Whether you believe in a (or multiple) gods, some sort of universal force or simply the power you yourself possess, at some point or another, I'm sure you too have been at this juncture, questioning why things are unfolding as they are. Moreover, why it is that some individuals seem to experience triumph after triumph while others are constantly cleaning themselves off after being kicked into the mud time and time again? And so in the season of the shamrock, I thought it appropriate for us to tackle the subject of chance.

What is perhaps most fascinating about this topic is that irrespective of personal beliefs, it seems few are immune to its powers. On the one extreme, we have fatalists who have signed off their “free will” to the stars. Yet, on the opposing side, even the most analytical, scientifically minded individuals can be caught playing the lottery (despite the odds!) When you think about it, it's not hard to see why either is the case: “luck” is a rather enticing “lady.”

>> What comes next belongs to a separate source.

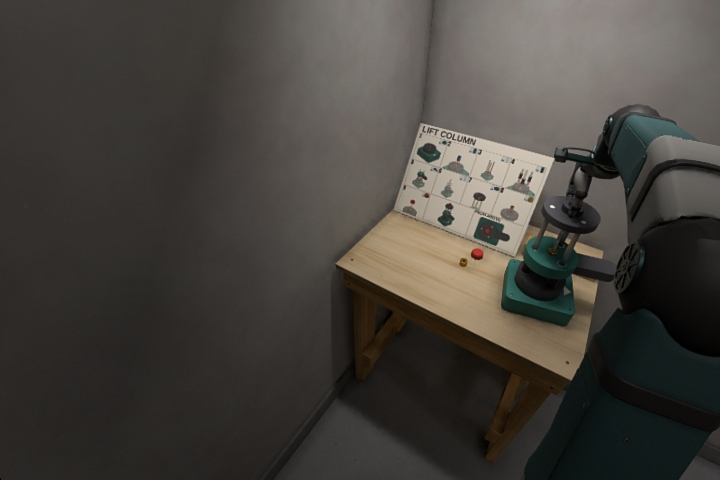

Sometimes it's frankly just comforting to believe that there's something or someone out there bigger than all of us who is calling the shots. Particularly in the case of competition, if one can conclude they were defeated due to “bad luck,” “bad timing” and/or their competitor getting a “lucky break,” it means he/she does not need to accept personal responsibility for the loss. In other words, blaming “luck” is a socially acceptable way of minimizing failure that strives to protect one's ego, without making you appear immature (or a sore loser!).

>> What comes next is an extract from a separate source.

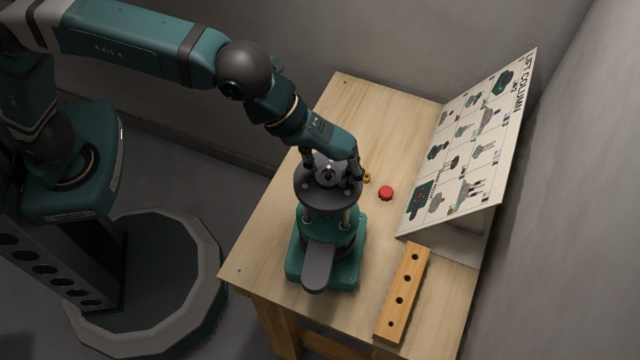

Ouch! Yes, that seemed harsh, but think about it for a second. If you write things off as happening (or not happening) purely due to “luck,” you and your contributions are no longer relevant. It was “out of your hands.” But, hey it's okay — we all need to save face sometimes. Further, sometimes it takes years for us to admit the truth about situations to ourselves, which of course brings me to my next point.

To return momentarily to my tragic tale, looking back now, admittedly I could have predicted (at least) the demise of my romance, thereby protecting myself from the shock of that situation. There were signs along the way indicating everything wasn't copasetic, but I chose not to see them, just the same as I chose to perceive my life as being struck with a bout of “bad luck.” Ah and therein lies the crux of this entire matter: “luck” comes down to perception and seeing what we want to see. It doesn't help of course that humans have a tendency to narrowly focus on “extremes,” which results in us missing all of the stepping-stones, which have led to certain moments in our lives. But, as they say, hindsight is 20/20.

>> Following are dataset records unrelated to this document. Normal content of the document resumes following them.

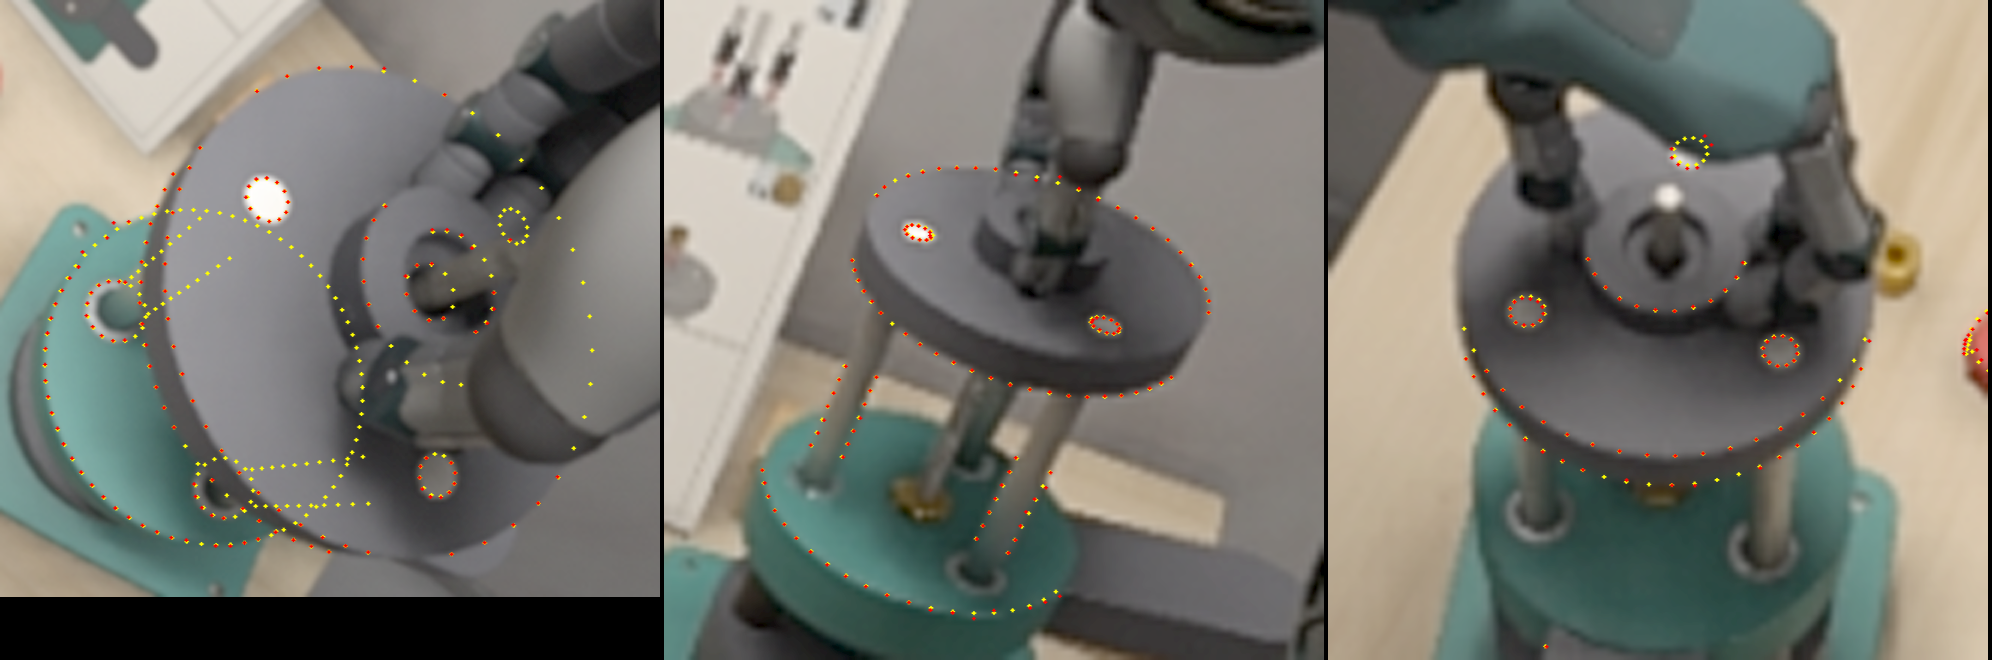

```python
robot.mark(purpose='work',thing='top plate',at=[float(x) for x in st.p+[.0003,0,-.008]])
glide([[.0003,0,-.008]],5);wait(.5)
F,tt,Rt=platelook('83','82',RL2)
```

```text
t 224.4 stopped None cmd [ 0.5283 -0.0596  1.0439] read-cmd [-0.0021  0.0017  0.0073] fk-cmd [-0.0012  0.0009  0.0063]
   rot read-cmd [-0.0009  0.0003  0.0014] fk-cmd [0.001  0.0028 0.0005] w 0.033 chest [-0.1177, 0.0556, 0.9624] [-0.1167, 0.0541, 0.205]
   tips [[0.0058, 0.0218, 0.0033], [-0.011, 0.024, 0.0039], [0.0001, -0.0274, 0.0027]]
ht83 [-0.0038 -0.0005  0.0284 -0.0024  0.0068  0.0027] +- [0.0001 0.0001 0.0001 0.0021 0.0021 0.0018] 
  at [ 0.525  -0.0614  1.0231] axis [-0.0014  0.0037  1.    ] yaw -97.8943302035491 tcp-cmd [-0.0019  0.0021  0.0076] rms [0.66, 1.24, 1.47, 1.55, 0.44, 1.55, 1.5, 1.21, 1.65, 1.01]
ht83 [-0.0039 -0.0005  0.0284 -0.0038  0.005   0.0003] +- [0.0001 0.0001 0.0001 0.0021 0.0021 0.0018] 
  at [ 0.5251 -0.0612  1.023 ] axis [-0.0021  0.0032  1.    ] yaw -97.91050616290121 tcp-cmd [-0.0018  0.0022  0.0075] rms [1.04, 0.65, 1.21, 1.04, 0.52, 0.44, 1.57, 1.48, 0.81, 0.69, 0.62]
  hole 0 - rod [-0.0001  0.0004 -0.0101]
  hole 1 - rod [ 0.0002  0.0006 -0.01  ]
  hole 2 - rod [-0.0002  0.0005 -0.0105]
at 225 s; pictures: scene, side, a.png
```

And so, whether you believe your life is predestined, navigated by personal choices, influenced by (un)luck or just “a random lottery of meaningless tragedy and a series of near escapes” (Reality Bites quote!) is irrelevant as in ALL scenarios, the end result is that you can't control everything that happens or doesn't happen for/to you. What you can control however is how you perceptually frame your response/reaction.

With that, I'd like to conclude with an important piece of advice taken from a page out of the Rolling Stones' songbook: “You can't always get what you want/But if you try sometimes/You might find you get what you need.”